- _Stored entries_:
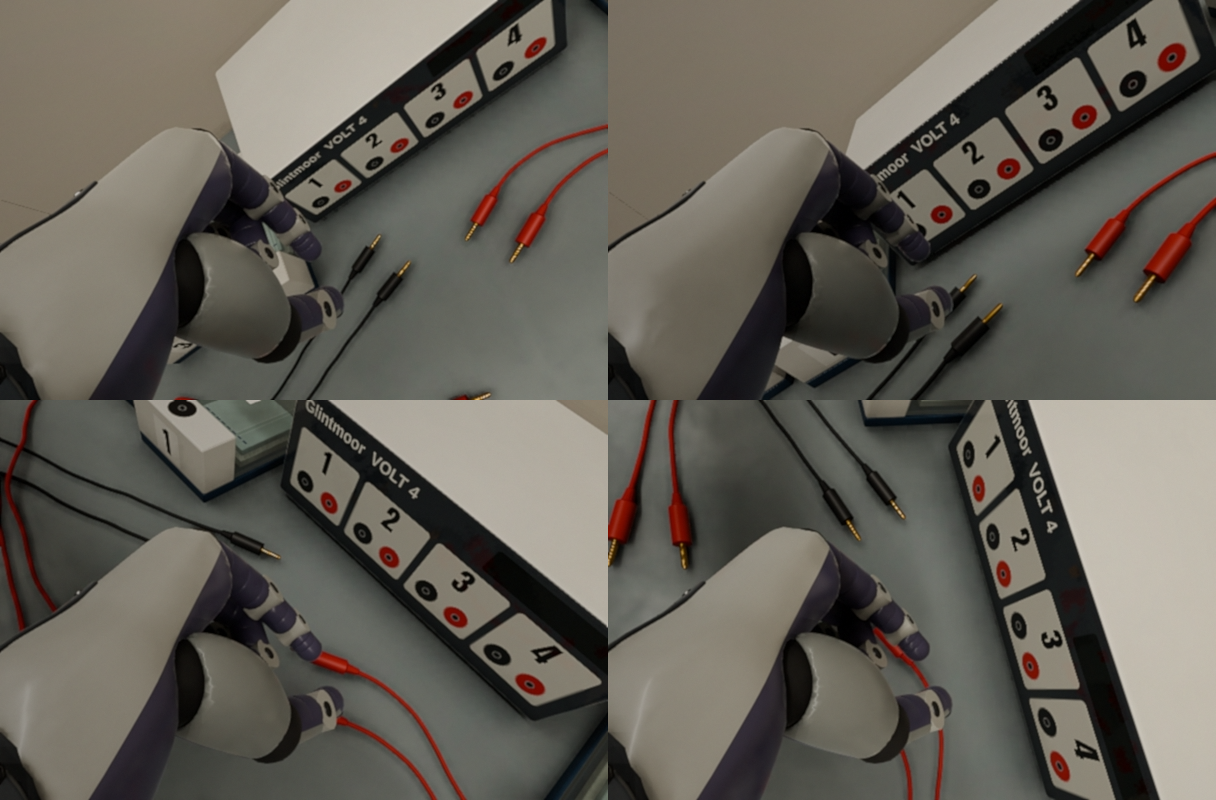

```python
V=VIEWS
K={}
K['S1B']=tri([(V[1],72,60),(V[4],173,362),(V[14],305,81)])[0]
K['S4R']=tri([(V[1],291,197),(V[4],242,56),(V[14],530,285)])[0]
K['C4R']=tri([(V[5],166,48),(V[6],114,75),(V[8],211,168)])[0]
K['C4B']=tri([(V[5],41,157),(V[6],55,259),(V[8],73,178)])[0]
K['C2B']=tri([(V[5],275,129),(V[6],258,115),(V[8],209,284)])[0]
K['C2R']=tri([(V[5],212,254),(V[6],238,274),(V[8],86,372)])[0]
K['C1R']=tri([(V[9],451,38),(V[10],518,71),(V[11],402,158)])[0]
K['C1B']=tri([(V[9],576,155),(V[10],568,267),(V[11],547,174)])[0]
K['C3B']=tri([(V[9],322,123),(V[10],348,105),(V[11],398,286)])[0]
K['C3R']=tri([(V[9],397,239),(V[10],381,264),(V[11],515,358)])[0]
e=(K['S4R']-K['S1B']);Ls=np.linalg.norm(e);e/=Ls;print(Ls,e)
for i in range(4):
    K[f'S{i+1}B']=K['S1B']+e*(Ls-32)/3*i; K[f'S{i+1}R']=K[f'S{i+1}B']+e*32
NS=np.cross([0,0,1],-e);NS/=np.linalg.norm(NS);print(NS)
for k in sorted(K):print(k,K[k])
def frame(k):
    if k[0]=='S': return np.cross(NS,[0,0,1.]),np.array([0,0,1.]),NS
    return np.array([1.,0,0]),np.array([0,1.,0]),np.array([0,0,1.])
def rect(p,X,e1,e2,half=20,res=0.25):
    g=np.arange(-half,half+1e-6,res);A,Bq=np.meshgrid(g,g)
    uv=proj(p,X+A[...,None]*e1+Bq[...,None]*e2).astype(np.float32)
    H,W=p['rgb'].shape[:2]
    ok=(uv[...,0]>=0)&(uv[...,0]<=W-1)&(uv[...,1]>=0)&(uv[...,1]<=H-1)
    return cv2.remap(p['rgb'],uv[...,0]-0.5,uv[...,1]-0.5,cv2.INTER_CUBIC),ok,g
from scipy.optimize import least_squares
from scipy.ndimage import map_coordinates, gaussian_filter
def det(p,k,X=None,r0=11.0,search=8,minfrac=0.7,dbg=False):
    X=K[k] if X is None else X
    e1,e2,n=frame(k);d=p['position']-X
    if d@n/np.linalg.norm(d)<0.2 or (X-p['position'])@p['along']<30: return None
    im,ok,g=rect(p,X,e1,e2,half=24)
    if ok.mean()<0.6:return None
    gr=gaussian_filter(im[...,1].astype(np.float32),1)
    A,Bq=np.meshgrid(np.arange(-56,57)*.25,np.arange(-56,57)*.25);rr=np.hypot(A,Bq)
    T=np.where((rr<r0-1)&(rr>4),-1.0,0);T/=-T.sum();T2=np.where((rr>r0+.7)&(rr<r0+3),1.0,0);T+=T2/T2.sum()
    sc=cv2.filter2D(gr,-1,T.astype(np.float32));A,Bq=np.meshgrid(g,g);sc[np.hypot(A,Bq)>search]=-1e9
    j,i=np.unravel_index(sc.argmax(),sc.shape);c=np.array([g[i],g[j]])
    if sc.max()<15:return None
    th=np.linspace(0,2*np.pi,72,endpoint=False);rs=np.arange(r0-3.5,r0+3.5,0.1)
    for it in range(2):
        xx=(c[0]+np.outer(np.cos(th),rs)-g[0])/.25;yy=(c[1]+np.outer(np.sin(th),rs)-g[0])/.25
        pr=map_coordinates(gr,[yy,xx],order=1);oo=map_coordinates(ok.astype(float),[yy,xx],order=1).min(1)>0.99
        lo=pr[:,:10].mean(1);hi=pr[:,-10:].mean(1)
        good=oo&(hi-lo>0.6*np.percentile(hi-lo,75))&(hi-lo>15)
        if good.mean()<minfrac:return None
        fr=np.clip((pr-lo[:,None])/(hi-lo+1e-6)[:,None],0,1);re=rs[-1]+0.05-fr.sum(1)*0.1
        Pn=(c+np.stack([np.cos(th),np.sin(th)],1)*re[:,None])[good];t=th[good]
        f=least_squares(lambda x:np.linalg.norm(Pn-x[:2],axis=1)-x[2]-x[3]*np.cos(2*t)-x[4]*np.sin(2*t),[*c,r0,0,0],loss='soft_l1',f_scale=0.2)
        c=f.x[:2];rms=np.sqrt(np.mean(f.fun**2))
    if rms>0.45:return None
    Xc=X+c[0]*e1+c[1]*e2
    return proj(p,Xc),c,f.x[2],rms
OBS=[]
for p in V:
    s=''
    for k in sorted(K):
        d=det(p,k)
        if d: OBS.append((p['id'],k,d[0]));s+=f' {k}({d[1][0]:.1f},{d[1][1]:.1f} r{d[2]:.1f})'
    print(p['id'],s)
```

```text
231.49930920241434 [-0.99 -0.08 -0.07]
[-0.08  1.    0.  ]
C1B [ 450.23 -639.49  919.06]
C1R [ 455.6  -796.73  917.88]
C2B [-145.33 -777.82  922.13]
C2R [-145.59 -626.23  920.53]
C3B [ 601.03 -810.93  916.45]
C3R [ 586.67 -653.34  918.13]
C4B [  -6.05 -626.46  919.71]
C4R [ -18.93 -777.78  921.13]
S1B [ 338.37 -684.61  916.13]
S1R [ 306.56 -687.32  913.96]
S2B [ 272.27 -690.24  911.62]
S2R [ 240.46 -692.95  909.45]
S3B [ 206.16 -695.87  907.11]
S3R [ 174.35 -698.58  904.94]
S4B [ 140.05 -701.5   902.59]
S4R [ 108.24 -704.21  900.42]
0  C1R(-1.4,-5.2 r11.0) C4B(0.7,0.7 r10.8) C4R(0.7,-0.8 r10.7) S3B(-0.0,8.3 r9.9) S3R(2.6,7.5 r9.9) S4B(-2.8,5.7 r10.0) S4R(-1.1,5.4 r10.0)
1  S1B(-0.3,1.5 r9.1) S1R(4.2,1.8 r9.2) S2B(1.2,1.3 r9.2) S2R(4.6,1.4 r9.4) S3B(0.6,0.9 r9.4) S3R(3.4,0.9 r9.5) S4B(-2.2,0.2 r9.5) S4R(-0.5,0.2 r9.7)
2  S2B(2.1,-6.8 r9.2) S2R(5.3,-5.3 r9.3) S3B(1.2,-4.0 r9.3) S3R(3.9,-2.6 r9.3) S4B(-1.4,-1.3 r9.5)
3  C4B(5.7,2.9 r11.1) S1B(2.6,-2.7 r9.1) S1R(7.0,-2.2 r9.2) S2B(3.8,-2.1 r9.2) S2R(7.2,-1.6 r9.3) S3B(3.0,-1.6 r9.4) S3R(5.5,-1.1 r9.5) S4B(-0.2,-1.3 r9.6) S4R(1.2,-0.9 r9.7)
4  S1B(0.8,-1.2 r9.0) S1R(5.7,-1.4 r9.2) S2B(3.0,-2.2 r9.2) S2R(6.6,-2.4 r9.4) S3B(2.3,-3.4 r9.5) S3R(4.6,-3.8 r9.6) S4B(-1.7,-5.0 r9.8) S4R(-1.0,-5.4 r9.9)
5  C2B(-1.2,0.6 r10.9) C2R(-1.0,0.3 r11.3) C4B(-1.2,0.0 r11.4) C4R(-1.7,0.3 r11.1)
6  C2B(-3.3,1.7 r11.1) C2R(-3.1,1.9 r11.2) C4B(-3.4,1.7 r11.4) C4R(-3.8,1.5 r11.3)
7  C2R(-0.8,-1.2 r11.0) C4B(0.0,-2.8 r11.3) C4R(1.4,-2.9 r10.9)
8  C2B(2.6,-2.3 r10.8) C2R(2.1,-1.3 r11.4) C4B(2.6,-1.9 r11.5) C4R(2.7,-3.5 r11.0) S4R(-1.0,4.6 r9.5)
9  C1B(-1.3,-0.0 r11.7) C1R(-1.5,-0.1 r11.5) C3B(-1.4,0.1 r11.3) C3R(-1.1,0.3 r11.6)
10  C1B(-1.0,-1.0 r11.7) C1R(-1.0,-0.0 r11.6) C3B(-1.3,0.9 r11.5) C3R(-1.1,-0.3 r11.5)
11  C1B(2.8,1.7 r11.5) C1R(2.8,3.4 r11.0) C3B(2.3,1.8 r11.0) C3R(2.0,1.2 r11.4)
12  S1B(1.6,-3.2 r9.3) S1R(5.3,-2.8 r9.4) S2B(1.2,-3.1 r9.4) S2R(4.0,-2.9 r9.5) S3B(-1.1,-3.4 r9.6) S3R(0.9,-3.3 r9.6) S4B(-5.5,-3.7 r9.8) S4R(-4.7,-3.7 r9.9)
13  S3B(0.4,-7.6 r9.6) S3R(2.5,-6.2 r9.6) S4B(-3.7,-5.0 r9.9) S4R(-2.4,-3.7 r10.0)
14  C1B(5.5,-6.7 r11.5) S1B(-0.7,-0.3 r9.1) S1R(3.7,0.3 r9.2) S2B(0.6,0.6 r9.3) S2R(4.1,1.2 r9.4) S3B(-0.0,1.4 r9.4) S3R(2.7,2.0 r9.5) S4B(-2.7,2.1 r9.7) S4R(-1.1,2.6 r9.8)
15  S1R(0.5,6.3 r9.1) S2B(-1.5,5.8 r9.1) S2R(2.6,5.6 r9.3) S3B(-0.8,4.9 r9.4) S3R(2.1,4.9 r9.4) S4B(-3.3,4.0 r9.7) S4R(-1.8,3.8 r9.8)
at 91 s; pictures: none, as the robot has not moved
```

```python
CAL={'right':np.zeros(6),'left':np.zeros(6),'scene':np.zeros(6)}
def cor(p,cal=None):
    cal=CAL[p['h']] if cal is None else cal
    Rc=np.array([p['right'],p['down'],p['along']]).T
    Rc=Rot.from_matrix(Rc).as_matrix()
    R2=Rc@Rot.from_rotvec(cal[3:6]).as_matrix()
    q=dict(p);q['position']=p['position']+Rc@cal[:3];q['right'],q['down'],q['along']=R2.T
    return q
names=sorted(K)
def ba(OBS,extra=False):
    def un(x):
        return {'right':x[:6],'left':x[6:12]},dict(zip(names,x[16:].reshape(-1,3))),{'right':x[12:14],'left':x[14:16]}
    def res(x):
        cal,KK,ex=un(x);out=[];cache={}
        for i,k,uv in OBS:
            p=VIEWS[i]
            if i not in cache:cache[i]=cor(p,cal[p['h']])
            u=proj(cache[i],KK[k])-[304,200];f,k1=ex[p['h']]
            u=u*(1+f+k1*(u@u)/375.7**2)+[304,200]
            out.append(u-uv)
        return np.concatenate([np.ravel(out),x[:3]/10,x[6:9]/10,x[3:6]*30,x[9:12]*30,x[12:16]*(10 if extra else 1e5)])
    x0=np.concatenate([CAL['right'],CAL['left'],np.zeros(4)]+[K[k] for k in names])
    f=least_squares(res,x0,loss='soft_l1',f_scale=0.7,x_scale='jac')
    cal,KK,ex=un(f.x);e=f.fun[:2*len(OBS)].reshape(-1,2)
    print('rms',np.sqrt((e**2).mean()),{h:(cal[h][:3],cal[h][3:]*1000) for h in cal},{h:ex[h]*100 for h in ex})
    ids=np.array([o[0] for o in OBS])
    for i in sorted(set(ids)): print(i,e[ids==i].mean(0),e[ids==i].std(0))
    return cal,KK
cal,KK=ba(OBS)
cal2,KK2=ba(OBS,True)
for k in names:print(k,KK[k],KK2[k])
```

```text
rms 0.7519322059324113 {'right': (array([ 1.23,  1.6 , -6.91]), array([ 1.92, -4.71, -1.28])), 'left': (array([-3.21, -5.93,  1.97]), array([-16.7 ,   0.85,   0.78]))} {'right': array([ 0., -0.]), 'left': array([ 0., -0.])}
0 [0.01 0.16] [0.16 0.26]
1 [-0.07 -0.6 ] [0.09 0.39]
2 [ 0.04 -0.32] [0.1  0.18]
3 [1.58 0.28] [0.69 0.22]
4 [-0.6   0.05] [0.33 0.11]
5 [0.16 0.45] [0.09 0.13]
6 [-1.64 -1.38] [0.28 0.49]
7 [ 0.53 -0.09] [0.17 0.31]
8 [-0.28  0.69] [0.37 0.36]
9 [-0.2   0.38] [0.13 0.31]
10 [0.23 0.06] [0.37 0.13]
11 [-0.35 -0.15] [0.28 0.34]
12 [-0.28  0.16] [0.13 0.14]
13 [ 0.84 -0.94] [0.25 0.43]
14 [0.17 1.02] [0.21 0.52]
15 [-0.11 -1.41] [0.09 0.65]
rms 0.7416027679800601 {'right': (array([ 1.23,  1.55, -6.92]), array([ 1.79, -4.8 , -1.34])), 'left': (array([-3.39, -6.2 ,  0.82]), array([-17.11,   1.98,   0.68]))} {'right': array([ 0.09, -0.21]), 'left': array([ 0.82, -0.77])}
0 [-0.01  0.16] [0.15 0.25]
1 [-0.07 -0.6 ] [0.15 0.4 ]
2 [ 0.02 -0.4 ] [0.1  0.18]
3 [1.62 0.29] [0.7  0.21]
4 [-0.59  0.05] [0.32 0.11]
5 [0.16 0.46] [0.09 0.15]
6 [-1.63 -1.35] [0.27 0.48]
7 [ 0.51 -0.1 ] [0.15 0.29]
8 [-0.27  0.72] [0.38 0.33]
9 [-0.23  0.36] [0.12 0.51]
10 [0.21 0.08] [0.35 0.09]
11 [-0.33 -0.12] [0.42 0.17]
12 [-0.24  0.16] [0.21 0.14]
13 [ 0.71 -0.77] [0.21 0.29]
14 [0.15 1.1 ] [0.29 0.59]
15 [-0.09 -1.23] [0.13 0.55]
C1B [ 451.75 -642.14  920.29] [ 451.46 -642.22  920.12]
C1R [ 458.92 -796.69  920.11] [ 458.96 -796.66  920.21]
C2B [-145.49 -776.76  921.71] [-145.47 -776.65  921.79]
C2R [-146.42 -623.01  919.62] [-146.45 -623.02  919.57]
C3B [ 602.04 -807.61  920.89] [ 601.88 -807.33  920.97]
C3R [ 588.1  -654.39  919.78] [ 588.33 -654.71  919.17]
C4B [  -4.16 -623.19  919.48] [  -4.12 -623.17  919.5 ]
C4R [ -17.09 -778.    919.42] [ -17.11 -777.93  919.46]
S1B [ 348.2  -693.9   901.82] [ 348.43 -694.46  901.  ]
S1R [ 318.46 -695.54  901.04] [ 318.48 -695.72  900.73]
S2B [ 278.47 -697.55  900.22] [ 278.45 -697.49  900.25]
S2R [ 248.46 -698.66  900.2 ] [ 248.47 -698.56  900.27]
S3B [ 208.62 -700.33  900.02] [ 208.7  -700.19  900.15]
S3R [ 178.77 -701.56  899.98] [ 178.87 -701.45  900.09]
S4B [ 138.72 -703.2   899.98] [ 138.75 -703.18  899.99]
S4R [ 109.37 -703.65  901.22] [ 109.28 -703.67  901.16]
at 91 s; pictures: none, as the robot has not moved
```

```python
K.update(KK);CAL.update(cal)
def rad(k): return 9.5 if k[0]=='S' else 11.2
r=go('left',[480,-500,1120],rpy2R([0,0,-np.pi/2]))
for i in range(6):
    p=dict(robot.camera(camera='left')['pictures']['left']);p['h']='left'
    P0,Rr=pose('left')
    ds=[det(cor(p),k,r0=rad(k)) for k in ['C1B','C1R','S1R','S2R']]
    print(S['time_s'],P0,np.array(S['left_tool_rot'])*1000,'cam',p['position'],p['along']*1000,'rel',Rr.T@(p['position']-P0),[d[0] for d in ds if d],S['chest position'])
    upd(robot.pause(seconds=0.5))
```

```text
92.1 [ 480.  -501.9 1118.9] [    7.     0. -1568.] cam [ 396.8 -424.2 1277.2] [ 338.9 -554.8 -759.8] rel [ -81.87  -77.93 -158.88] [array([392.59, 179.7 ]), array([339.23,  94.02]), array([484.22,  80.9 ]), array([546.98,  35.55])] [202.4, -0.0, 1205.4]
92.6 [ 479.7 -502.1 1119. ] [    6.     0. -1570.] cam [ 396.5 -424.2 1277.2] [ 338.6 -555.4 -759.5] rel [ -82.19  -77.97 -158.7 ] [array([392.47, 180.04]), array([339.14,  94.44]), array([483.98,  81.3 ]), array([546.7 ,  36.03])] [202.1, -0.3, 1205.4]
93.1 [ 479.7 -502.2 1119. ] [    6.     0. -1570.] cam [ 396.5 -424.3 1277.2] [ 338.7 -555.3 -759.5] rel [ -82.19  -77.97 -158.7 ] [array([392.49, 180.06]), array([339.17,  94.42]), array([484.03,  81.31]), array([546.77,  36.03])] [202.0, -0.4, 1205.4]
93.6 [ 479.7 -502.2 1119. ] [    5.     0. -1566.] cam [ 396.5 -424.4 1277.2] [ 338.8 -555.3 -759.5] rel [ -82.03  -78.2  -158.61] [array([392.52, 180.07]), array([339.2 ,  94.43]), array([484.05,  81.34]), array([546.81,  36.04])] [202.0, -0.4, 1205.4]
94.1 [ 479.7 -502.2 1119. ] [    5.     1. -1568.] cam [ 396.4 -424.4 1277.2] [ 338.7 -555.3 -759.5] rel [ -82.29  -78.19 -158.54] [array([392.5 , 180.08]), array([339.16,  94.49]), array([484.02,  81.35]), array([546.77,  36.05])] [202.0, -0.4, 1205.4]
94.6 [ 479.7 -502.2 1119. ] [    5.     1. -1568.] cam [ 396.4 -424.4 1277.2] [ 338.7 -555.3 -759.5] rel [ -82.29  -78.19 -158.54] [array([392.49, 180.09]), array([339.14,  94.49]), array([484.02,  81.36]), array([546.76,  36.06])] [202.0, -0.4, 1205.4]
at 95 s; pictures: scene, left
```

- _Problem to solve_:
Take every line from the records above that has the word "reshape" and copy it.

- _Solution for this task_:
        return {'right':x[:6],'left':x[6:12]},dict(zip(names,x[16:].reshape(-1,3))),{'right':x[12:14],'left':x[14:16]}
    cal,KK,ex=un(f.x);e=f.fun[:2*len(OBS)].reshape(-1,2)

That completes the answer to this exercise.